そうした中で、1980年代以降、肝臓の手術が大きな進歩を遂げました。肝切除術中超音波の導入、肝区域の系統的な切除や、出血のコントロールなどにより、安全に肝臓の切除手術が行えるようになったのです。そこで、大腸がんの肝転移に対しては、切除が可能であれば積極的に切除する、という治療方針がとられるようになりました」
日本の肝臓外科は技術的に優れていたこともあり、この治療が広く行われるようになっていった。肝転移が20個あっても、30個あっても、切除できるのであれば切除するという施設もあったという。しかし、多発する肝転移に肝切除術を行っても、再発率は非常に高かった。
化学療法で肝転移が縮小し 手術が可能になるケースも
「大腸がんの肝転移に外科的に立ち向かうのには限界があるな、とみんなが感じ始めていた頃、化学療法が大きく進歩しました。欧米で*FOLFOXが登場し、それが日本でも使われるようになったのです」
FOLFOXの登場以降、大腸がんの化学療法は急速の進歩を見せた。
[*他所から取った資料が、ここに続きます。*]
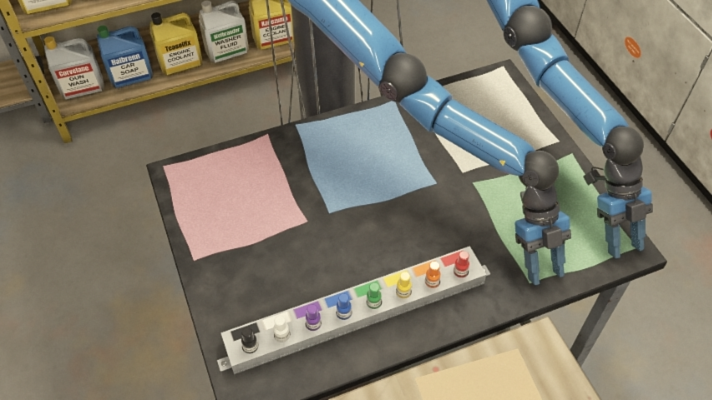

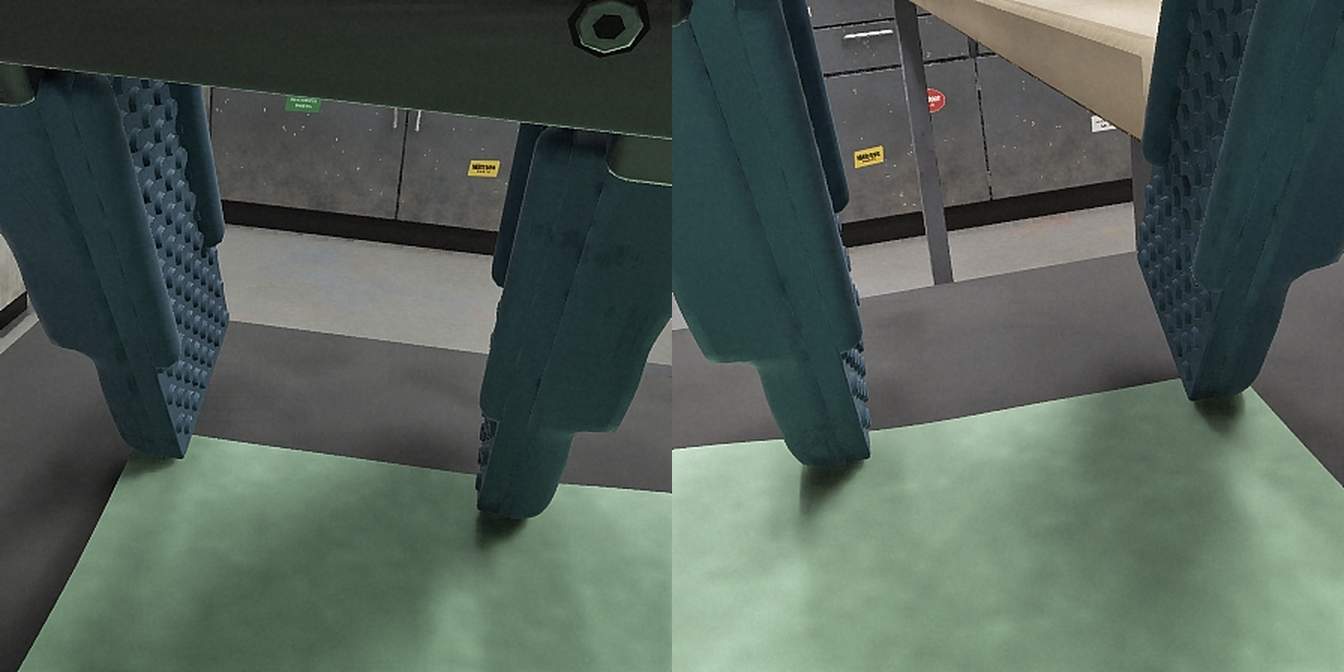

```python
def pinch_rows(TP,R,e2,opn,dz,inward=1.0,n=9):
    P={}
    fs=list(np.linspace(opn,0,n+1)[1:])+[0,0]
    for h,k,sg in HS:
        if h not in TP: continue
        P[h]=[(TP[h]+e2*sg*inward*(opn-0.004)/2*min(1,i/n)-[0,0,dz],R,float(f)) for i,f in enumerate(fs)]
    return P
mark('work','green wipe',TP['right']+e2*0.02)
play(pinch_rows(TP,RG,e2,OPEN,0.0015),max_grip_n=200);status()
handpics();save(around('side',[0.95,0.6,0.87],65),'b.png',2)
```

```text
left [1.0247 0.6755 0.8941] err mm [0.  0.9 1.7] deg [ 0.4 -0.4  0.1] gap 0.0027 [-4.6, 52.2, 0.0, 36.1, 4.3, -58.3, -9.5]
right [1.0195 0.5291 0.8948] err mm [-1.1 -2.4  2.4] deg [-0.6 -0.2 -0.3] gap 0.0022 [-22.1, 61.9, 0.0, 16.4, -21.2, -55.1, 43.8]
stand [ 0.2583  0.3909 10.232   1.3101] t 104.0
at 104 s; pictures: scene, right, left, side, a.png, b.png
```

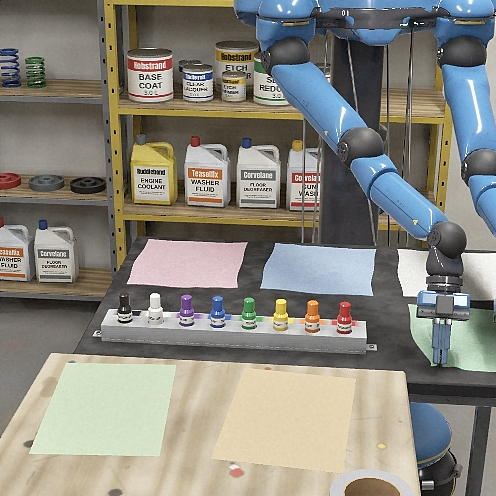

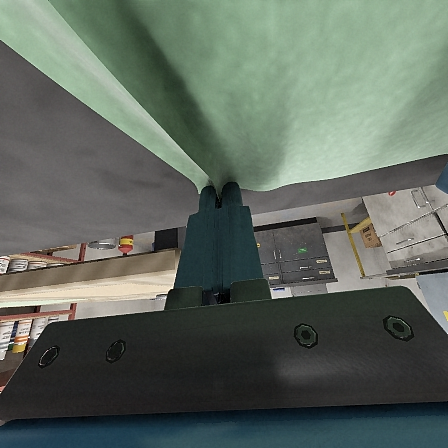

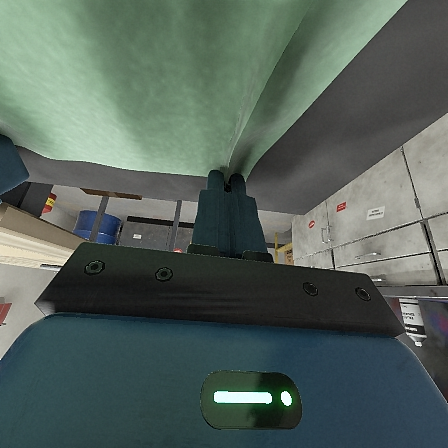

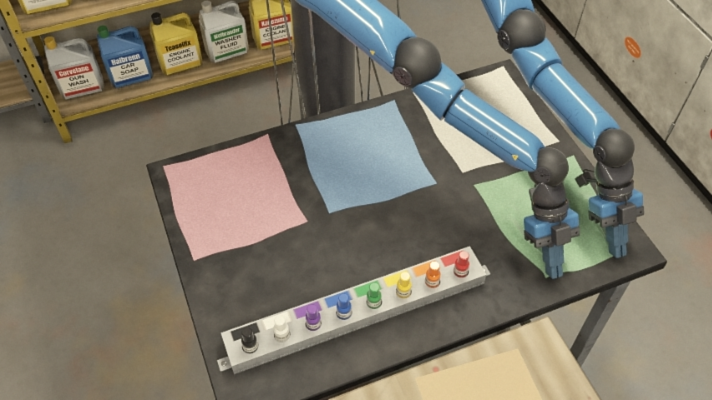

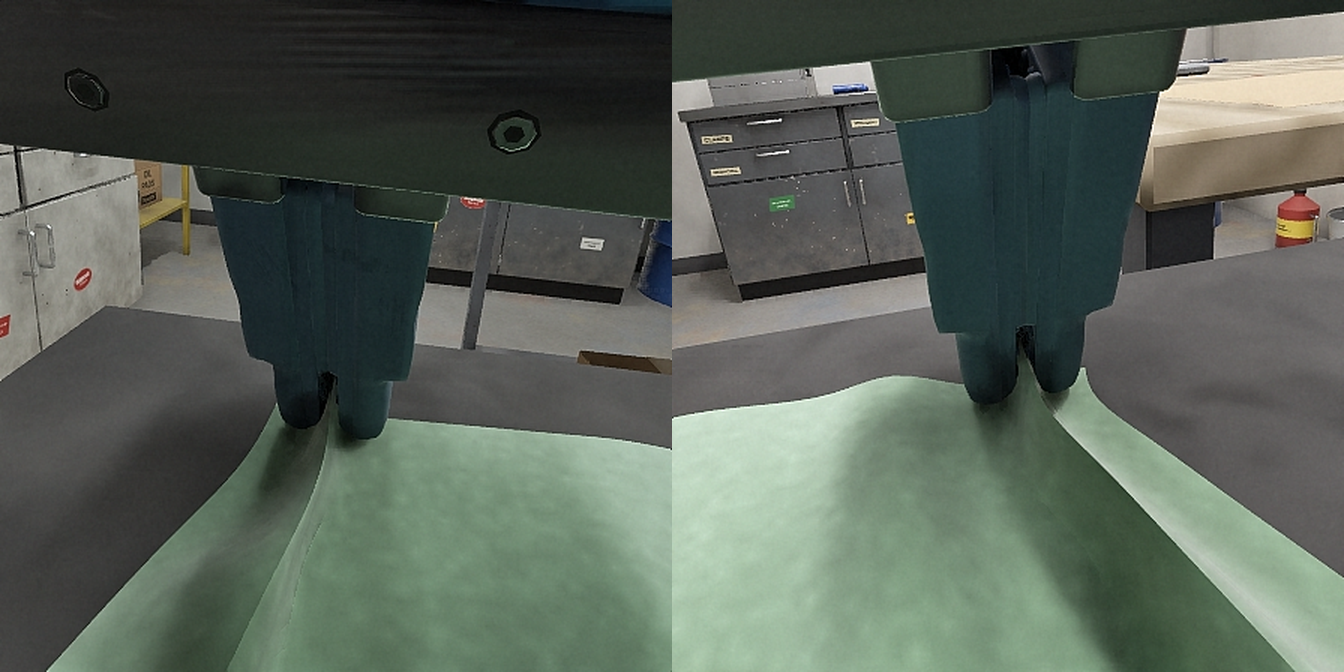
分子標的薬も次々と登場し、化学療法でがんを縮小させることができる時代に突入した。「化学療法が進歩することで、外科的には手を出せなかった大きな転移や、肝臓全体に広がったような転移も、抗がん薬が効いてがんが縮小し、手術が可能になるケースが出てきました」
こうしたことが背景となって、新しい治療戦略が登場してくることになった。手術可能な肝転移の患者さんでも、すぐに手術を行うのではなく、まず化学療法を行って、がんを小さくしてから手術を行うという方法である。
「手術の前か後に、化学療法を組み合わせる治療が注目されるようになっています。術後の化学療法については、行ったほうがよいことが、多くの臨床試験で明らかにされています。ただ、術前の化学療法に関しては、まだきちんとしたエビデンス(科学的根拠)は得られていないのが現状です」
ヨーロッパでは術前の化学療法が行われているが、それによって生存期間が延長するかどうかは、まだ明確にはなっていないのだという。
*FOLFOX=5-FU(一般名フルオロウラシル)+ロイコボリン(一般名ホリナートカルシウム)+エルプラット(一般名オキサリプラチン)
ボーダーラインの患者さんに 術前術後の化学療法を実施
がん研有明病院では、肝転移のある大腸がんの患者さんを対象に、2010年から新たな戦略による治療を実施し、それ以前(2006~2009年)の治療成績と比較する研究を行っている。
がん研での2009年までの治療方針は、治癒的切除が可能な場合には、転移巣の数に関わらず積極的に肝切除手術を行うというものである。これに対し、2010年からは、患者さんを「切除可能」「ボーダーライン切除可能」「診断時切除不可能」という3つのグループに分け、それぞれに次のような治療を行うことにした。
●切除可能(肝転移が3個以内で、大きさが5㎝未満):比較的簡単な転移なので、まず切除手術を行い、術後補助化学療法(FOLFOX)を行った。
●ボーダーライン切除可能(肝転移が4個以上または大きさが5㎝以上):手術で切除できなくはないが、手術をしてもすぐに再発が起きそうなケースである。これは術前補助化学療法の対象とし、術前術後に補助化学療法(FOLFOX+分子標的薬)を行った。
●診断時切除不可能(診断時に切除不可能な肝外病変があるか、肝切除後に残肝の容積が不足する場合):化学療法(FOLFOX/*FOLFIRI+分子標的薬)を行い、がんが縮小して切除可能になった場合には切除手術を行った。
2010年以降はこのような治療方針に統一し、治療を行ってきた。術前化学療法には、いい面もあるし、問題となる面もあるという。
「肝臓に転移しているがんが小さくなれば、切除に余裕ができるので、より確実に取れると考えられます。しかし、その一方で、化学療法を行うことで肝臓の予備能が低下するという影響があります。また、小さながんが画像検査で見えなくなることがあります。見えなくなっても、細胞レベルではがんが残っている可能性が高いので、そこを切除するのですが、見えない相手を正確に切除するのは非常に難しいのです」
新たな戦略で治療を実施する中で、こうした問題点が明らかになってきたという。